Coarse–fine surrogate model driven multiobjective evolutionary fuzzy clustering algorithm with dual memberships for noisy image segmentation

Abstract

To improve the segmentation performance and boost evolutionary efficiency of multiobjective evolutionary clustering algorithms on noisy images, this paper proposes a coarse–fine surrogate model driven multiobjective evolutionary fuzzy clustering algorithm with dual membership functions (CFS-MOEFC). The existing fuzzy clustering validity-based fitness functions generally consider one single fuzzy membership function, which cannot fully process the uncertainty in an image. Moreover, most existing fitness functions used in image segmentation only utilize one type of spatial information derived from the image, which cannot behave robust on images with uncertain types of noise. To deal with the above problems, dual fuzzy membership functions are first designed by utilizing the local and non-local image spatial information. Then, the designed dual membership functions and the two kinds of spatial information are both used to construct spatial information-motivated fitness functions for image segmentation.

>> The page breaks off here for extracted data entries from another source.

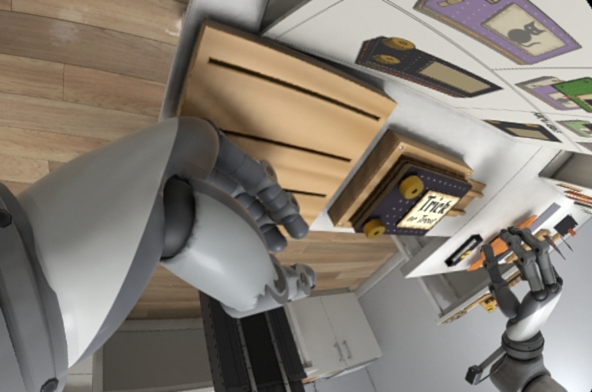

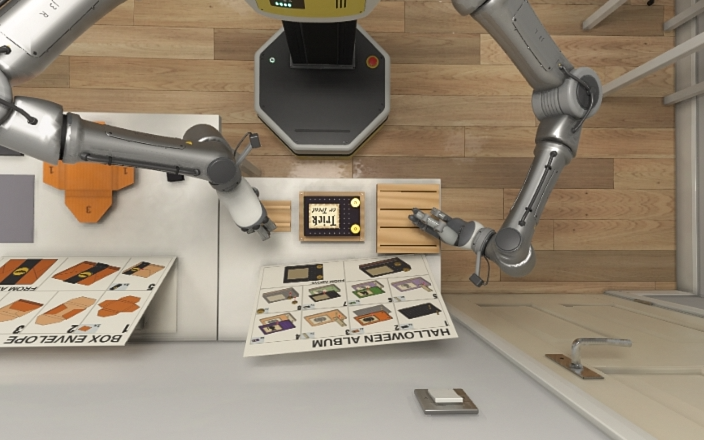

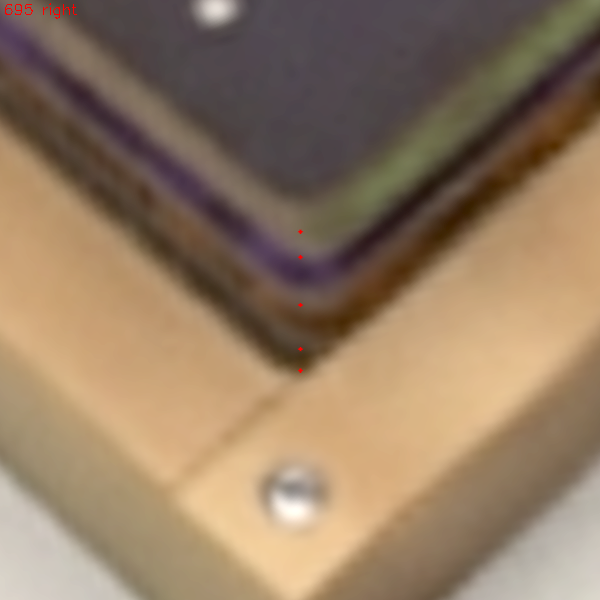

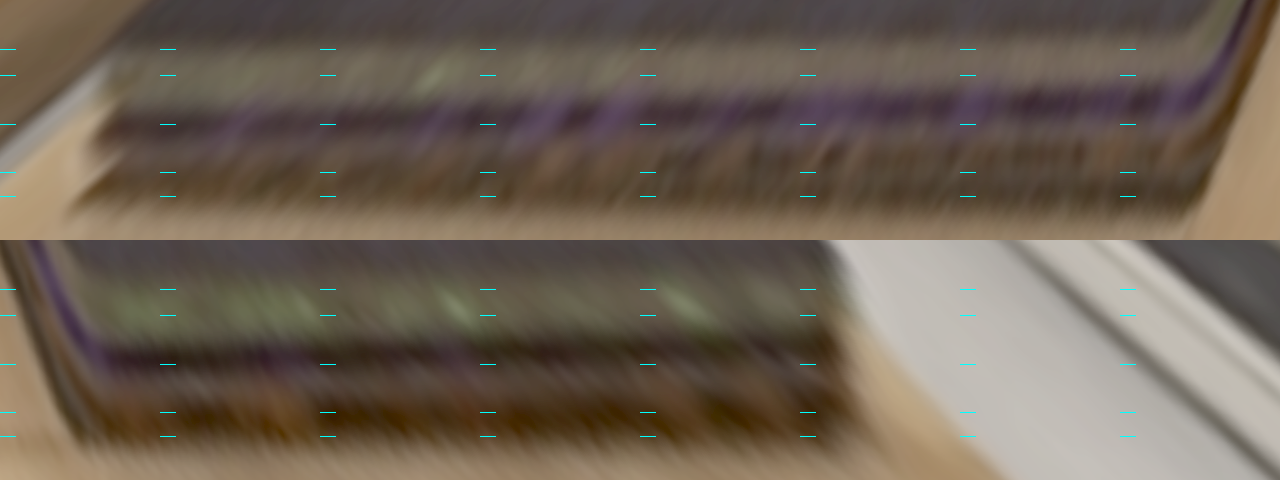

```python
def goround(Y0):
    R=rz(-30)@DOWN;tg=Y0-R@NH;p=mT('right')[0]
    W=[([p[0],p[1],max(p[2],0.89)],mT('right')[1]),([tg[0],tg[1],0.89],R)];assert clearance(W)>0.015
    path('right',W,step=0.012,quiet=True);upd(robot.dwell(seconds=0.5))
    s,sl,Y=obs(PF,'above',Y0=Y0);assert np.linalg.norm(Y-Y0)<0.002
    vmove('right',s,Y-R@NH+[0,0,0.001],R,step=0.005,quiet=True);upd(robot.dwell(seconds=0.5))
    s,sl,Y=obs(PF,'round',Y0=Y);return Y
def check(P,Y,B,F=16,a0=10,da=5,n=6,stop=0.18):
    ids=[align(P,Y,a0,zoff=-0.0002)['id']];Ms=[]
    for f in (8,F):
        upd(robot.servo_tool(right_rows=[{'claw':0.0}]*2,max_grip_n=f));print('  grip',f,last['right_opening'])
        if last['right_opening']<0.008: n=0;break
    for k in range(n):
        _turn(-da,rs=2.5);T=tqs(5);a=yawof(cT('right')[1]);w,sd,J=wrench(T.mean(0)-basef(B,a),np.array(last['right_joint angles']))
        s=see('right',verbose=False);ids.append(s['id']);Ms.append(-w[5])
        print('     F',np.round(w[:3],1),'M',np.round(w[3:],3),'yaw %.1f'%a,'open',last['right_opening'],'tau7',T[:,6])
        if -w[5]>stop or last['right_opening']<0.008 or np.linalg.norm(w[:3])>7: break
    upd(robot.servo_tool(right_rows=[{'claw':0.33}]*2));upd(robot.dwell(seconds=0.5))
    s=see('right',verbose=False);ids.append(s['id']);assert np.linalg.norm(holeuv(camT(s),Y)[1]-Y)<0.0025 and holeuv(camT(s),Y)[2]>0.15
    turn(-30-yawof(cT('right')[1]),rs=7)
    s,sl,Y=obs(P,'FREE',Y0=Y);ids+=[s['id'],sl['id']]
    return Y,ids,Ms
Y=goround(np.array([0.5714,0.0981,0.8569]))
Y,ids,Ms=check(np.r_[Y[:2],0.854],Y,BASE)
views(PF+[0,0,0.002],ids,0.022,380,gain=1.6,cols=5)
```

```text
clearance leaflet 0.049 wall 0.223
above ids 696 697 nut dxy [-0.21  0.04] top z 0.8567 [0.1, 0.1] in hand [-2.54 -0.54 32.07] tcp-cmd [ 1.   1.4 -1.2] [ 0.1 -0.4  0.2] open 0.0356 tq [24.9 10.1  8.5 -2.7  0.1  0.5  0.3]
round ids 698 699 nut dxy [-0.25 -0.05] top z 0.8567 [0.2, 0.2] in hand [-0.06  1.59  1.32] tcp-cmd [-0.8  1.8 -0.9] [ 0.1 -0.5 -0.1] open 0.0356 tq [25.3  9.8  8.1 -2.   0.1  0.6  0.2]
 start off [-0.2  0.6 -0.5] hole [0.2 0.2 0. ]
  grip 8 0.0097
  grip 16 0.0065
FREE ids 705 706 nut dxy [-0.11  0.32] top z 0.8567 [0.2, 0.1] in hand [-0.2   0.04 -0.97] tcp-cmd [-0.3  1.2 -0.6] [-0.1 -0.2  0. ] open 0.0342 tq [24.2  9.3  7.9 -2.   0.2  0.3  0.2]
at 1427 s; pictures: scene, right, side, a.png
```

To promote the time efficiency, the coarse–fine surrogate model is employed to assist the evolutionary optimization process, such as approximating the fitness functions instead of real function evaluations and evolving satisfactory cluster centers for CFS-MOEFC. Besides, a dual memberships-driven cluster validity index combining the local and non-local spatial information is designed for selecting an optimal solution from the final non-dominated solution set of CFS-MOEFC. Experiments on Berkeley and Magnetic Resonance (MR) images indicate that CFS-MOEFC greatly improves the segmentation accuracy on images with multiple types of noise, preserves more significant detailed image information, and behaves well on time cost comparing with state-of-the-art methods.